Shortly after that, Seaside filed for Chapter 11 bankruptcy. Seaside’s reorganization plan called for it to continue operating as Gulf Atlantic, LLC. The plan called for Gulf to be managed by the same people who had managed Seaside. Under the plan, the bank got a promissory note but no ownership interest in Gulf.
The plan additionally released several individuals and entities from liability, including Seaside’s officers, directors, and members, Gulf’s officers, directors, and members, and Gulf itself. The releases covered those individuals and entities except in instances of fraud, gross negligence, or willful misconduct.
The bank went to court challenging these releases. The bankruptcy court, however, approved the plan, including the releases. The bank appealed but again lost. The court explained that non-consensual, non-debtor releases were permissible, as it had previously ruled in 1996 in In re Munford. The bankruptcy court may approve such releases in situations when the releases and court approval of them were “integral to settlement in an adversary proceeding.”
The court also clarified that such releases should not be approved in all situations. Approval of such releases “ought not to be issued lightly” and should be limited to those rare cases when the technique is an essential piece of crafting a successful bankruptcy reorganization plan, and it is “fair and equitable under all the facts and circumstances.”
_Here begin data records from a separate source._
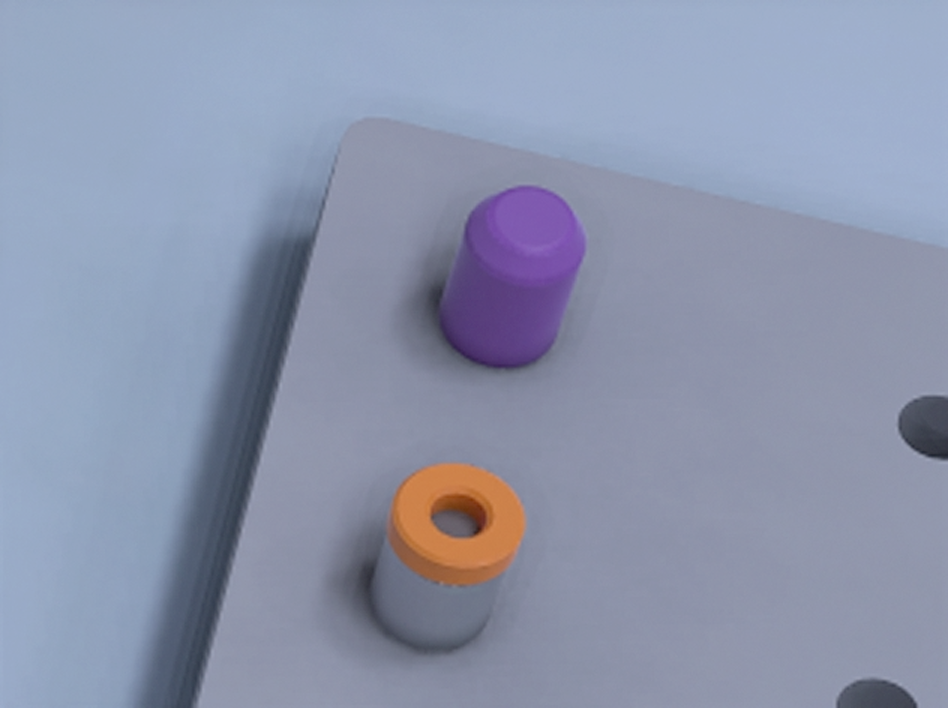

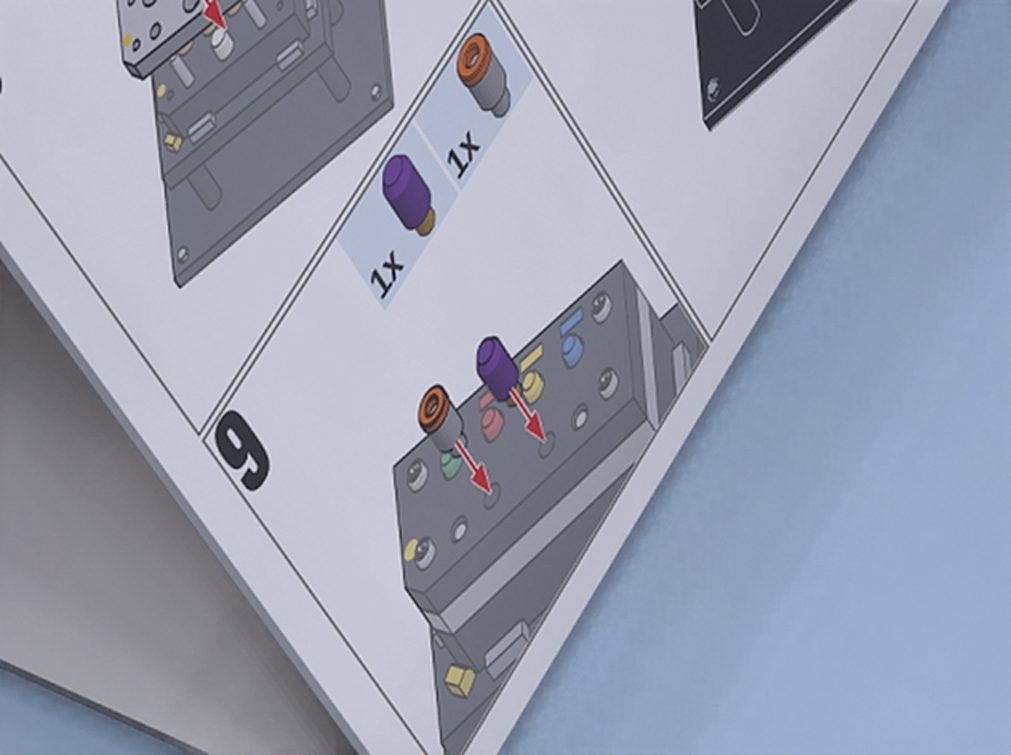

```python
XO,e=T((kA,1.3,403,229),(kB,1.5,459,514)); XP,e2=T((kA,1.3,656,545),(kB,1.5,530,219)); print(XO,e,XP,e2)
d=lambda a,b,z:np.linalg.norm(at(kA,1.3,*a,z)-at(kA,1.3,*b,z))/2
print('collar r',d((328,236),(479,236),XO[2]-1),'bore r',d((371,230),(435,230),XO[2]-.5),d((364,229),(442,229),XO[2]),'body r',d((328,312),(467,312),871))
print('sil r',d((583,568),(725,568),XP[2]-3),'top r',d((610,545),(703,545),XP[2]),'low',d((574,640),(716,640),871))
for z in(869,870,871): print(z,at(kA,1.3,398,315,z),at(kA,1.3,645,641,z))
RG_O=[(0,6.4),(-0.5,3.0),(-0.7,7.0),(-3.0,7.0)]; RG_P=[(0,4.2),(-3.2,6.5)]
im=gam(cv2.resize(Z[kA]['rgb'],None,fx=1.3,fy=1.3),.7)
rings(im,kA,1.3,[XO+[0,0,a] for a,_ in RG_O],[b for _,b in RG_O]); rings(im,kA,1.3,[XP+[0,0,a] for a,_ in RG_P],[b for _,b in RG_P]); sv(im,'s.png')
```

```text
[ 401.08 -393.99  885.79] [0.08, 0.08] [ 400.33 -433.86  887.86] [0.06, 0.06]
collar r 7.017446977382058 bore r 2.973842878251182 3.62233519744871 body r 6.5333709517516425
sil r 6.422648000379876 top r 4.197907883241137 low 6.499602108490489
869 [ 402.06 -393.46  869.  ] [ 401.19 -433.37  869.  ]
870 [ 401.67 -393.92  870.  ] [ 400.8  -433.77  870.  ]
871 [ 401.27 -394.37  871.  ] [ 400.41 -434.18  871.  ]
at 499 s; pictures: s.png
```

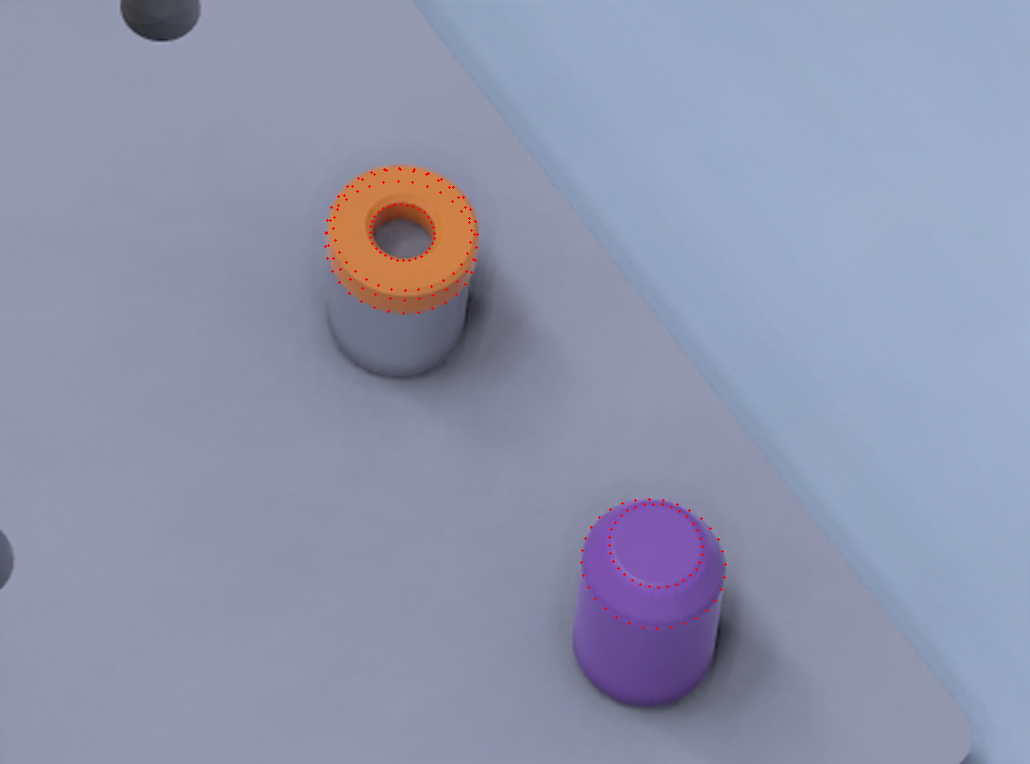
The 11th Circuit’s Seaside opinion, renewing its position approving the use of non-consensual third-party releases (in some circumstances) is potentially a benefit for some Chapter 11 debtors because it offers another tool in the process of creating a viable reorganization plan, especially in complicated and contested cases. For knowledgeable and reliable advice and representation when your business is considering a Chapter 11 bankruptcy, contact the Florida bankruptcy attorneys at Stok Kon + Braverman. Our attorneys have many years of experience helping business clients as they contemplate their options both inside and outside bankruptcy.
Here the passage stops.